Juneteenth is paddling out early this year.
To kick off the 2021 events on the theme of liberation, the Black Surf Club Santa Cruz has partnered with the Santa Cruz Juneteenth Committee to organize the Pre-Juneteenth Paddle-Out at Cowell Beach this Sunday — one week before Juneteenth itself.
Though she’s lived here 15 years, BSCSC founder Esabella Bonner’s first time paddling out past the shorebreak was just last year, when she participated in the paddle-outs organized in support of Black Lives following the murder of George Floyd and death of Tamario Smith.
She got past her trepidation because “it was an opportunity to remind people that there are Black people in this town — and they’d like to be a part of this. Last year, there were about 20 of us that were able to [paddle out] for the first time.”

The realization that BIPOC (Black, indigenous and people of color) individuals had been systematically excluded from the ocean and other spaces in nature led to the founding of Black Surf Club Santa Cruz, which provides equipment — wetsuits, boards — and lessons to BIPOC in the community.
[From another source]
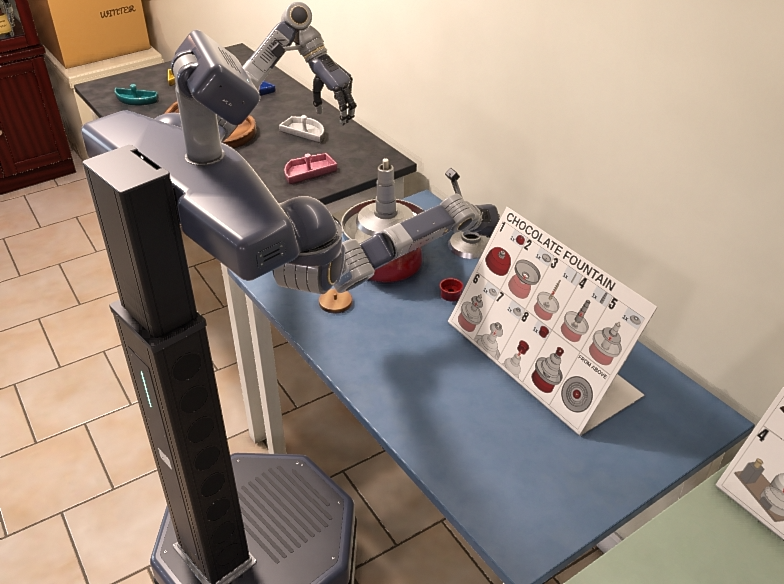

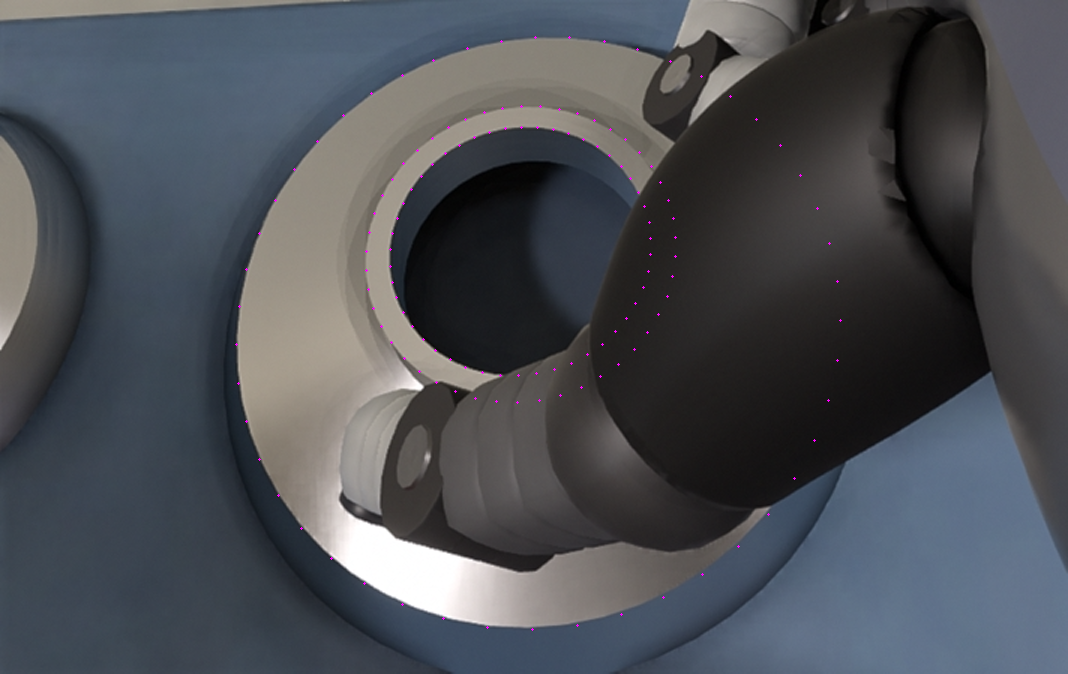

“Things are less scary when you do them in community,” Bonner said. “I was like, ‘Let’s do it again,’ I spent the summer last year doing some organizing and trying to figure out how it was possible.”
Let’s just say she figured it out: BSCSC now has over 90 members.
Last year’s traditional Juneteenth celebrations had to be canceled or truncated due to COVID-19, and during this year’s planning, Bonner “wasn’t sure if there would be able to be a Juneteenth.”
She had recently joined the Juneteenth organizing committee, and had the idea for BSCSC to organize a small pop-up paddle-out. “It was going to be 12 people max, and then the guidelines were lifted,” she said with relief. The theme, “Liberation” (and extended to “Liberation in the Outdoors”), was coined “to liberate BIPOC here to try this for the first time” soon after the one-year anniversary of George Floyd’s murder.
Now that restrictions on gatherings, especially outdoors, have been lifted, the timing is ripe to honor BIPOC in these spaces which, as Bonner points out, have been rendered exclusionary because of “segregation, redlining, access barriers [lack of equipment and resources], and blatant racism and ignorance.”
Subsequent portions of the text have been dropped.